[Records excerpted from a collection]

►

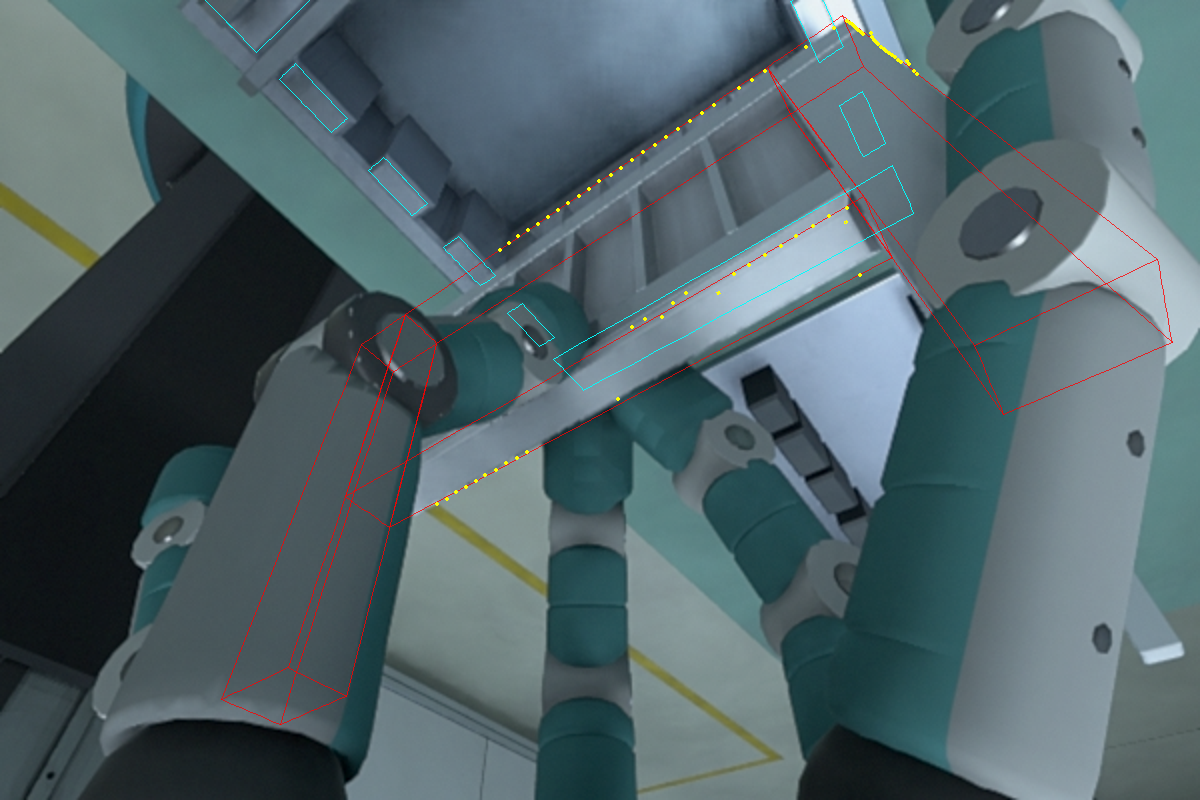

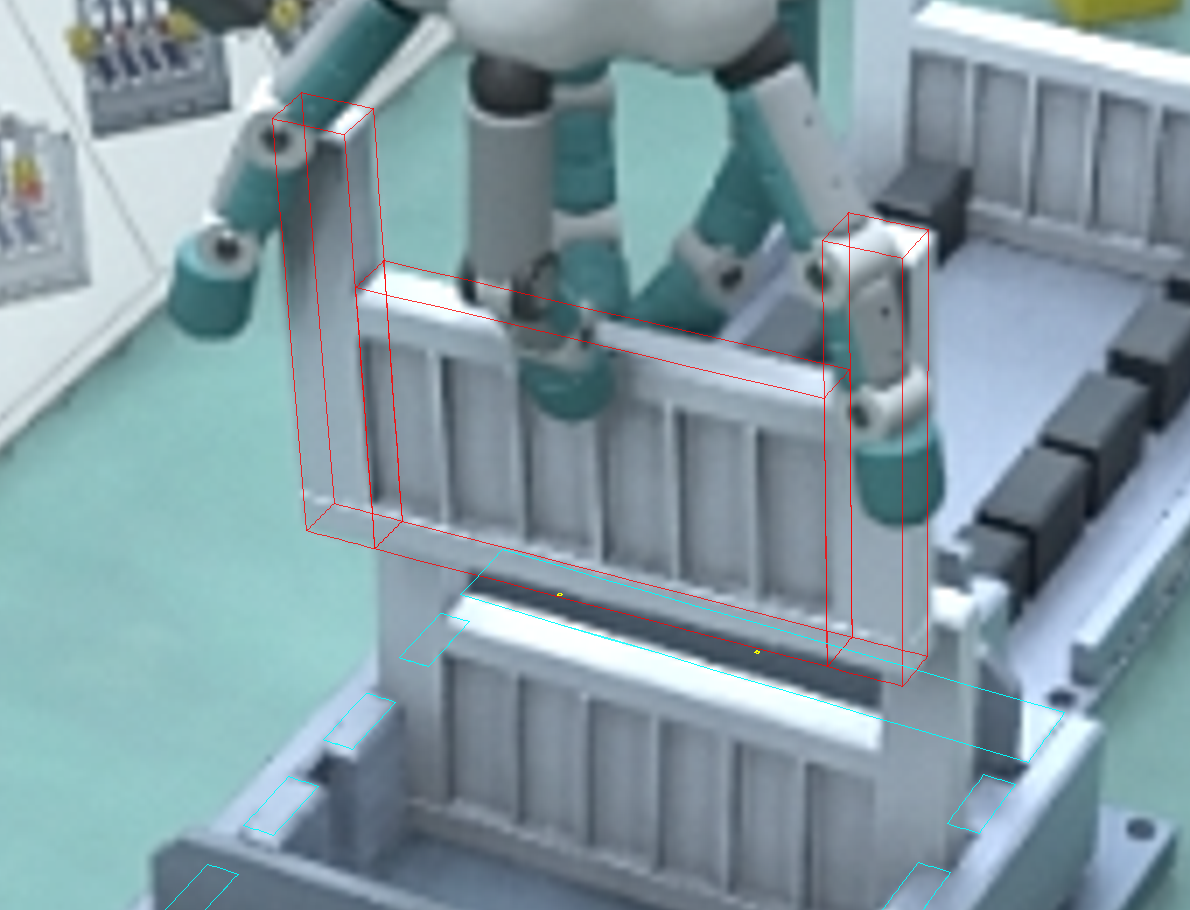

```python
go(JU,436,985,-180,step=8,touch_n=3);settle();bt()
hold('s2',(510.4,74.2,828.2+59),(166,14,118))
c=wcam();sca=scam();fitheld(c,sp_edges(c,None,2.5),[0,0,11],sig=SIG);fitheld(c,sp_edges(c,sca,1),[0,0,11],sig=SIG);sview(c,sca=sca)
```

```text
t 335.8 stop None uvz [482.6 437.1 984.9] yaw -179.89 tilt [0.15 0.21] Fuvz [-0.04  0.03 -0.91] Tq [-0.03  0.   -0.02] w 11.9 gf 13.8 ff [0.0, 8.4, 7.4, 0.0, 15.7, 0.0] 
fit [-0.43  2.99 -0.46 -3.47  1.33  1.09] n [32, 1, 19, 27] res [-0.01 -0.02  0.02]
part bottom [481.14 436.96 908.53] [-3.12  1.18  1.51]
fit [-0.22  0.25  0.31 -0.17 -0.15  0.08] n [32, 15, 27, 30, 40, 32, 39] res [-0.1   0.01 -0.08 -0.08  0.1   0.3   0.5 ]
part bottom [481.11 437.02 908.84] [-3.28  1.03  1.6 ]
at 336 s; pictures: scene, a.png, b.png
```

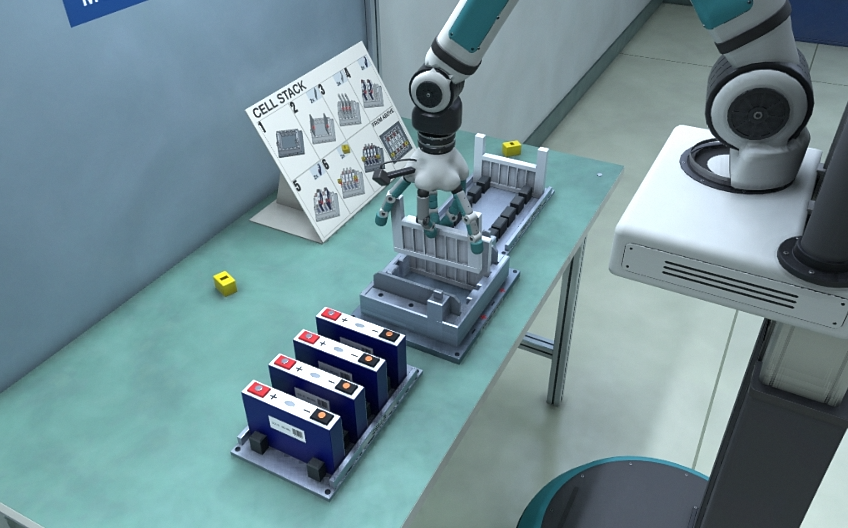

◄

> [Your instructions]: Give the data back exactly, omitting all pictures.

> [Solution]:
```python
go(JU,436,985,-180,step=8,touch_n=3);settle();bt()
hold('s2',(510.4,74.2,828.2+59),(166,14,118))
c=wcam();sca=scam();fitheld(c,sp_edges(c,None,2.5),[0,0,11],sig=SIG);fitheld(c,sp_edges(c,sca,1),[0,0,11],sig=SIG);sview(c,sca=sca)
```

```text
t 335.8 stop None uvz [482.6 437.1 984.9] yaw -179.89 tilt [0.15 0.21] Fuvz [-0.04  0.03 -0.91] Tq [-0.03  0.   -0.02] w 11.9 gf 13.8 ff [0.0, 8.4, 7.4, 0.0, 15.7, 0.0] 
fit [-0.43  2.99 -0.46 -3.47  1.33  1.09] n [32, 1, 19, 27] res [-0.01 -0.02  0.02]
part bottom [481.14 436.96 908.53] [-3.12  1.18  1.51]
fit [-0.22  0.25  0.31 -0.17 -0.15  0.08] n [32, 15, 27, 30, 40, 32, 39] res [-0.1   0.01 -0.08 -0.08  0.1   0.3   0.5 ]
part bottom [481.11 437.02 908.84] [-3.28  1.03  1.6 ]
at 336 s; pictures: scene, a.png, b.png
```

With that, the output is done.